Via Media Matters, an anatomy of manufactured outrage (aka fauxtrage), courtesy of Fox News:

In a May 10 column, The Wall Street Journal's Kimberly Strassel complained about the scrutiny VanderSloot has come under since the Obama campaign questioned VanderSloot's background. On May 11, Fox jumped on the story, airing five separate segments that denounced attacks on a "private citizen."

But a crucial detail was missing from Strassel's column and the half-hour of airtime that Fox devoted to the story: VanderSloot is a national co-chair for Romney's finance committee. So VanderSloot is not merely a "private citizen," but actually a high-ranking member of Romney's campaign.

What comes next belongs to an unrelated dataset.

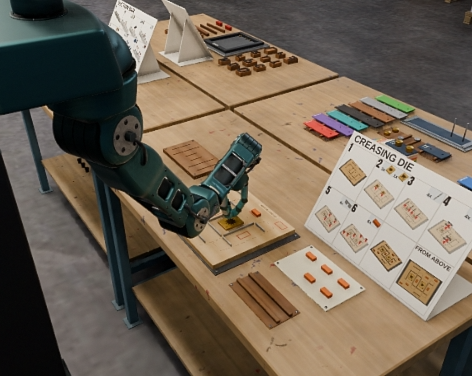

Fox's Neil Cavuto even let VanderSloot carry out his responsibilities as national finance co-chair on the air. Toward the end of an interview with Cavuto, VanderSloot said that he plans to "stand up and get more involved in this campaign, and we hope that other people will join us in that. Everybody should get out their checkbooks":

See, there's no terrorist acts taking place on the part of the Obama campaign. It's just that Mitt Romney's grassroots fundraising is so pathetic that they had to manufacture something so that VanderSloot could go on Fox News and tell all the eager, head-nodding, faithful viewers to get out their checkbooks and make that donation to Romney 2012 because that damned Obama raised $1 million in the 90 minutes after he announced his support for same-sex marriage. Romney saw no similar bump to his fundraising from opponents.

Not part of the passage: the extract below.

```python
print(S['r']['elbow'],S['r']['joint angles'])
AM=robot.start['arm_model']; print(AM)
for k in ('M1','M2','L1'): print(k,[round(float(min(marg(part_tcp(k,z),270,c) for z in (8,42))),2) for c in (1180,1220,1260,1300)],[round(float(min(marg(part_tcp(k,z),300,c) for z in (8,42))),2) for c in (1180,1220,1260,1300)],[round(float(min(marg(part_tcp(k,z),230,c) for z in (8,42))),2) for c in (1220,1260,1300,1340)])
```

Nevertheless, this little fauxtrage will cause Uncle Crazy to get right on the email and send a blast about "Obama the Terrorist" to his AOL list of like-minded people, who will forward it on to their list of like-minded people and pretty soon I'll find it in my inbox after my mother receives a copy and sends it to me with a note letting me know that there's yet another stupid email meme to debunk.

Hey Mom, I figured I'd do it before you actually forwarded it to me. Frank VanderSloot is pretty shameless about the lows he'll stoop to for sucking a few hard-earned dollars out of the grassroots, with the helpful in-kind contribution by Fox News and the Wall Street Journal.

I remember when companies like Amway and Melaleuca were considered cultish. Now their CEOs run Republicans' campaigns. How far we've come. Not.